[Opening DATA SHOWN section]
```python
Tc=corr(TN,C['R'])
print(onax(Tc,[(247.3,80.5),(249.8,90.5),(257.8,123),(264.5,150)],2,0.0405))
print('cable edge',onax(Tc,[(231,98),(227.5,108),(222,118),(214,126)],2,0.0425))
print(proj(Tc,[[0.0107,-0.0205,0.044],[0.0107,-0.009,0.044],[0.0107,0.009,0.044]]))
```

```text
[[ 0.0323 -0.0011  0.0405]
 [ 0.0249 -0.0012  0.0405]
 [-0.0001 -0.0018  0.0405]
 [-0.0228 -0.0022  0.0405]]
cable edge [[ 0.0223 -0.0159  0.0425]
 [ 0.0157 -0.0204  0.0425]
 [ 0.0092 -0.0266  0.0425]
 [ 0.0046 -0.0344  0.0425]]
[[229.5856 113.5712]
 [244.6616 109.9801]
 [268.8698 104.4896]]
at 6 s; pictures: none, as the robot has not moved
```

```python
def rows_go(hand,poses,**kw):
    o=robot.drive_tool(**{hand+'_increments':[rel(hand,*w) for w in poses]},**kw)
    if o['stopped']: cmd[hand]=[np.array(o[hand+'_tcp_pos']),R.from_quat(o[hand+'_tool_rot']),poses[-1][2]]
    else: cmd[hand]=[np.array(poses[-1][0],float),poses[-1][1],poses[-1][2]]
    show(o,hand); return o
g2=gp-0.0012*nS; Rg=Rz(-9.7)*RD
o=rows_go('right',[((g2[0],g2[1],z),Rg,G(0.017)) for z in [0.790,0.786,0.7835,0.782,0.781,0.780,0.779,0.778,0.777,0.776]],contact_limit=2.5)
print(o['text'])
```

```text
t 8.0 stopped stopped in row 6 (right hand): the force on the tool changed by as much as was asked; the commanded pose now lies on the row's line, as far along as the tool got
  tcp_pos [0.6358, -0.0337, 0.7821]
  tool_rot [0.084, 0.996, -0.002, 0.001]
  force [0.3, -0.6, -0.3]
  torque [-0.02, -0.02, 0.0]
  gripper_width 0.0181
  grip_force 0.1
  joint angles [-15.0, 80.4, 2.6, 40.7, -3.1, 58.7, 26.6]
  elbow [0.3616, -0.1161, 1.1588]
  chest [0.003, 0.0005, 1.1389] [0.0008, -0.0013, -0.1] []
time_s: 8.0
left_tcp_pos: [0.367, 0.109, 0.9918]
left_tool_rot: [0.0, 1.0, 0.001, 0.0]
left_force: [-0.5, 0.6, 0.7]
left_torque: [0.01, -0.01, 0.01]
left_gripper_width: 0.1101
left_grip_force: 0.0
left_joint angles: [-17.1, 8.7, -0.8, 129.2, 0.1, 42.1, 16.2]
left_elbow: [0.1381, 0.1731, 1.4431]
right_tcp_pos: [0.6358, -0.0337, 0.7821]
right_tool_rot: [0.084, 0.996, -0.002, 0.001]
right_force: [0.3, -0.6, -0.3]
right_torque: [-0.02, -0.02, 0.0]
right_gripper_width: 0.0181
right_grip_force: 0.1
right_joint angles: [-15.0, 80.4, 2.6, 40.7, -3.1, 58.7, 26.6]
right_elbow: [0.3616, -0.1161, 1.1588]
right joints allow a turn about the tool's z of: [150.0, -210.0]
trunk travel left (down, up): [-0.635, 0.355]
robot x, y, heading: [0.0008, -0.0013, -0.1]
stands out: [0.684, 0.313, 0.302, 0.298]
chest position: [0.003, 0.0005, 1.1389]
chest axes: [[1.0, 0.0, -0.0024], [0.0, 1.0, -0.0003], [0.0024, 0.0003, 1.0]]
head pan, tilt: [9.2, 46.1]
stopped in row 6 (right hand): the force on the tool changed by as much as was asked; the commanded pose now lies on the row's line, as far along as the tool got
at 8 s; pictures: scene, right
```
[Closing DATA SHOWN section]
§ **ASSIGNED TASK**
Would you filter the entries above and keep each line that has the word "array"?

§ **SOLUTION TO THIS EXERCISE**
    if o['stopped']: cmd[hand]=[np.array(o[hand+'_tcp_pos']),R.from_quat(o[hand+'_tool_rot']),poses[-1][2]]
    else: cmd[hand]=[np.array(poses[-1][0],float),poses[-1][1],poses[-1][2]]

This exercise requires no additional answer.